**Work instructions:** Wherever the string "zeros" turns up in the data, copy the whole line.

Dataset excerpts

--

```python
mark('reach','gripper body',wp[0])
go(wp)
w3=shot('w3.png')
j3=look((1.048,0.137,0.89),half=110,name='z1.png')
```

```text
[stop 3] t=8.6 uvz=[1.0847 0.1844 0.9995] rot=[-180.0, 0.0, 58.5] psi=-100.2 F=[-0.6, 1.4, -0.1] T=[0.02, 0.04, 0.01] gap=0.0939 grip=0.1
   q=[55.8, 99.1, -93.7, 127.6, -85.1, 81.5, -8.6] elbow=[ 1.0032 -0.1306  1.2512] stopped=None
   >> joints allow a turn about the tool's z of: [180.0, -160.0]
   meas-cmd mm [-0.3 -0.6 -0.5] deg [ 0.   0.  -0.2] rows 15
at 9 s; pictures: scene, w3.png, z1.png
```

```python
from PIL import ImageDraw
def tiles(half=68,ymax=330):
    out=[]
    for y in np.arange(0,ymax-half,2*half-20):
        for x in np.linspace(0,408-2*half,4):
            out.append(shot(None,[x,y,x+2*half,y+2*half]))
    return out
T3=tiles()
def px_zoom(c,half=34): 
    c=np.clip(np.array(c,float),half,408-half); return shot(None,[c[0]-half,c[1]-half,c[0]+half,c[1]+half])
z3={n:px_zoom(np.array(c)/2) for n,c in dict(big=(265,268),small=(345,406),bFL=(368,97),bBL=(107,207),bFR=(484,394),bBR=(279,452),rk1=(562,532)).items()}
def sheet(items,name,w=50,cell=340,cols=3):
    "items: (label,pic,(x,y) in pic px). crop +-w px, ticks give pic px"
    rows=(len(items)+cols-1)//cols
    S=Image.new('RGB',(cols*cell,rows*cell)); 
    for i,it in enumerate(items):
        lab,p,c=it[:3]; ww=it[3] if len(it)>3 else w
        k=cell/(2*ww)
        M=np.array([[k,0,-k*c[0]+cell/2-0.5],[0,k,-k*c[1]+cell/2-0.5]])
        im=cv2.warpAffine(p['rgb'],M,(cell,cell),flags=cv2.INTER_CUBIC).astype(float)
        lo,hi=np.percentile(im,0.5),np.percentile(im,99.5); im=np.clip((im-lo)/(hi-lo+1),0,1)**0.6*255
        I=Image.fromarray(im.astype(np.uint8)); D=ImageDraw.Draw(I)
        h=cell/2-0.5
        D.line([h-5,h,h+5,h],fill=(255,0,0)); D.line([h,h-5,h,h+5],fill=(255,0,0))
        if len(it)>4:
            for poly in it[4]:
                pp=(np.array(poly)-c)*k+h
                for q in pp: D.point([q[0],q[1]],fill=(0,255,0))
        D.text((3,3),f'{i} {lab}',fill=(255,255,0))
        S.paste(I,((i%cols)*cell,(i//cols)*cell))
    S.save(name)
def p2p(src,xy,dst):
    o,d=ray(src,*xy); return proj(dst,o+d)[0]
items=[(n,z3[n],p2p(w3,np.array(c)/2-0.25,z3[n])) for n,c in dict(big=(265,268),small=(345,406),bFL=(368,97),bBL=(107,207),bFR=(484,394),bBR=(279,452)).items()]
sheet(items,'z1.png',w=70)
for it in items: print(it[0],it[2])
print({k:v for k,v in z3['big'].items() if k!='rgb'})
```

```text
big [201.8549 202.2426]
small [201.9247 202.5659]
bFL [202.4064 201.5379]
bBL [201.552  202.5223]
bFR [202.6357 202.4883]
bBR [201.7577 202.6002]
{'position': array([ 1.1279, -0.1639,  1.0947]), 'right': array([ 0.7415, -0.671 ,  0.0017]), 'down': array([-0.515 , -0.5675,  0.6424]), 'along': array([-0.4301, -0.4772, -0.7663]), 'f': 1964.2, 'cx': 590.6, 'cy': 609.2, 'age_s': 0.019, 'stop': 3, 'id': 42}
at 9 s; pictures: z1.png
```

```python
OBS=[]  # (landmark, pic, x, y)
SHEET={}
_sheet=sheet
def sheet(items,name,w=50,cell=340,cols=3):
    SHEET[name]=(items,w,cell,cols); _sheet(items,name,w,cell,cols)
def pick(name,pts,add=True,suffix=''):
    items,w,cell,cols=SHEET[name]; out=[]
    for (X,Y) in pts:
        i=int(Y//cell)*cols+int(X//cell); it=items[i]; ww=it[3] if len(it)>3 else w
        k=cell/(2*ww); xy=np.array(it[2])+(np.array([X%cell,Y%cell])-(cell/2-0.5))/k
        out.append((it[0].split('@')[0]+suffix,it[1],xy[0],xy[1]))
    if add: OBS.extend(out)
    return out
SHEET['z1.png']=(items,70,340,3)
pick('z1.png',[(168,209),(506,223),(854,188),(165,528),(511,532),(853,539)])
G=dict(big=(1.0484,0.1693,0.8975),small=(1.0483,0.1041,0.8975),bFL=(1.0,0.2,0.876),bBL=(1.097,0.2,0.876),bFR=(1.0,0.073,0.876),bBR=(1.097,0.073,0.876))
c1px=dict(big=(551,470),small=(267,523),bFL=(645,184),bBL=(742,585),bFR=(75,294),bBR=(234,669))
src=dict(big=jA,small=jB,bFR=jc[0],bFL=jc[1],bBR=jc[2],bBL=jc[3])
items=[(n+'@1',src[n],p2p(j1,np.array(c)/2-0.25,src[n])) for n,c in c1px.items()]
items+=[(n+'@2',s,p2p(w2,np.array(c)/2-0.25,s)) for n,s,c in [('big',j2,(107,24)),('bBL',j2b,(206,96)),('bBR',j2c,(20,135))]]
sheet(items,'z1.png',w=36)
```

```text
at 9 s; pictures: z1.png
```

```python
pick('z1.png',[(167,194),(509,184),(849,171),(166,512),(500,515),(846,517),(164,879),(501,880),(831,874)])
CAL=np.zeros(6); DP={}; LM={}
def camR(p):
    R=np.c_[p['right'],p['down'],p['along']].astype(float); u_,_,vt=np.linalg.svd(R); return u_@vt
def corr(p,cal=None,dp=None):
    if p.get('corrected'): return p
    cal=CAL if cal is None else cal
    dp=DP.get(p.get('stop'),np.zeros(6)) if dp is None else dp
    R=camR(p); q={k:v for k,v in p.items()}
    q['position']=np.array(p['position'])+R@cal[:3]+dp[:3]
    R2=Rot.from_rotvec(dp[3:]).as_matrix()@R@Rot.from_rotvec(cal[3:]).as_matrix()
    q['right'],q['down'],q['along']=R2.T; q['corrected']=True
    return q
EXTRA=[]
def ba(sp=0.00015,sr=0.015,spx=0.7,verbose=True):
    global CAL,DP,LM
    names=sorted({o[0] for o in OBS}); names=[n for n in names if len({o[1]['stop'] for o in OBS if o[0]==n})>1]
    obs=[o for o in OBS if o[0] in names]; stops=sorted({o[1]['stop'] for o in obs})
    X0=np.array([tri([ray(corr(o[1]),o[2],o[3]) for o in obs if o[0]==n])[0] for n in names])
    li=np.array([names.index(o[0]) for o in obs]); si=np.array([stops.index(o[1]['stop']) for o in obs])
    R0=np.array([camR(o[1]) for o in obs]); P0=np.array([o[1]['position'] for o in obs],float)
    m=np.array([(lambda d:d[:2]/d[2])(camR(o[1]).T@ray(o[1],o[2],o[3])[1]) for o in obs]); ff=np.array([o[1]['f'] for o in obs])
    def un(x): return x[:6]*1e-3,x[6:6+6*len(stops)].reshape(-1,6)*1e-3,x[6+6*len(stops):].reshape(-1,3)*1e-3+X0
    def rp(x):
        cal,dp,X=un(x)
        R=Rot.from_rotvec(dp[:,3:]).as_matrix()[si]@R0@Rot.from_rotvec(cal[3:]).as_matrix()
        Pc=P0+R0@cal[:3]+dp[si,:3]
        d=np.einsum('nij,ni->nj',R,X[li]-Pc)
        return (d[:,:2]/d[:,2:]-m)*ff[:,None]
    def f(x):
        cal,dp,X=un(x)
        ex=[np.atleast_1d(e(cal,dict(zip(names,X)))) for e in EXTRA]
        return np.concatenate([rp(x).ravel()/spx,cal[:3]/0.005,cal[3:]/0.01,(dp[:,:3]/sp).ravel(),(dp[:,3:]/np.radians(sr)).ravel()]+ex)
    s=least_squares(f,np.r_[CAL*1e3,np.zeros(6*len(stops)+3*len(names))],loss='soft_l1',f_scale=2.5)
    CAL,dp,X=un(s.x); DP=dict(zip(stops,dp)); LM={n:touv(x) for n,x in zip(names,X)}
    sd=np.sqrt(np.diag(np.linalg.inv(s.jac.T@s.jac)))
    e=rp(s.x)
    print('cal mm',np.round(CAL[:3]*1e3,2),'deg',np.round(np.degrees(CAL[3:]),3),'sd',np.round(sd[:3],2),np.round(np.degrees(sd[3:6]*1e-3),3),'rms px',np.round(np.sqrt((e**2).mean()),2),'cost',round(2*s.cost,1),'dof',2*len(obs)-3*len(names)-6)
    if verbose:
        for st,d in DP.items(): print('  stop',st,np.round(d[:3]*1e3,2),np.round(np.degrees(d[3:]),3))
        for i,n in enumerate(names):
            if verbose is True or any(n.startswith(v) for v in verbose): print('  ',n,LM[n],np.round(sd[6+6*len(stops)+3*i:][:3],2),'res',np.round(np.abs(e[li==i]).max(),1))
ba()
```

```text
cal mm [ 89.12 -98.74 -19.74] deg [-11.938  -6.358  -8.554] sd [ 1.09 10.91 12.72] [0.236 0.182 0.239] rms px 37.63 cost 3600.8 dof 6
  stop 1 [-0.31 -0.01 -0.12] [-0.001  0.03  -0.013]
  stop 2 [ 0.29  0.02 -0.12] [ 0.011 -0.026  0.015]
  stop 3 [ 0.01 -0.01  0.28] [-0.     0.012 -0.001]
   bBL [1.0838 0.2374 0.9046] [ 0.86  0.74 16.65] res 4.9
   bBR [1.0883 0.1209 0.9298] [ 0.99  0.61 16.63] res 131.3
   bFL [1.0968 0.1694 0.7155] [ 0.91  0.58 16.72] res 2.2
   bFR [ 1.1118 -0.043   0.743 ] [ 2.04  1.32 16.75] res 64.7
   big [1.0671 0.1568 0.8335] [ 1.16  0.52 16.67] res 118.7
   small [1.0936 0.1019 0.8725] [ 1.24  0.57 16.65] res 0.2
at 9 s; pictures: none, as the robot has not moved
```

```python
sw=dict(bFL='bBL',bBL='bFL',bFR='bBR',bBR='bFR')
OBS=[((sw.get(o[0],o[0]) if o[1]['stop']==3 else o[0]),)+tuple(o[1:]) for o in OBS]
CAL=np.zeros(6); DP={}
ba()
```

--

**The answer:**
CAL=np.zeros(6); DP={}; LM={}
    dp=DP.get(p.get('stop'),np.zeros(6)) if dp is None else dp
    s=least_squares(f,np.r_[CAL*1e3,np.zeros(6*len(stops)+3*len(names))],loss='soft_l1',f_scale=2.5)
CAL=np.zeros(6); DP={}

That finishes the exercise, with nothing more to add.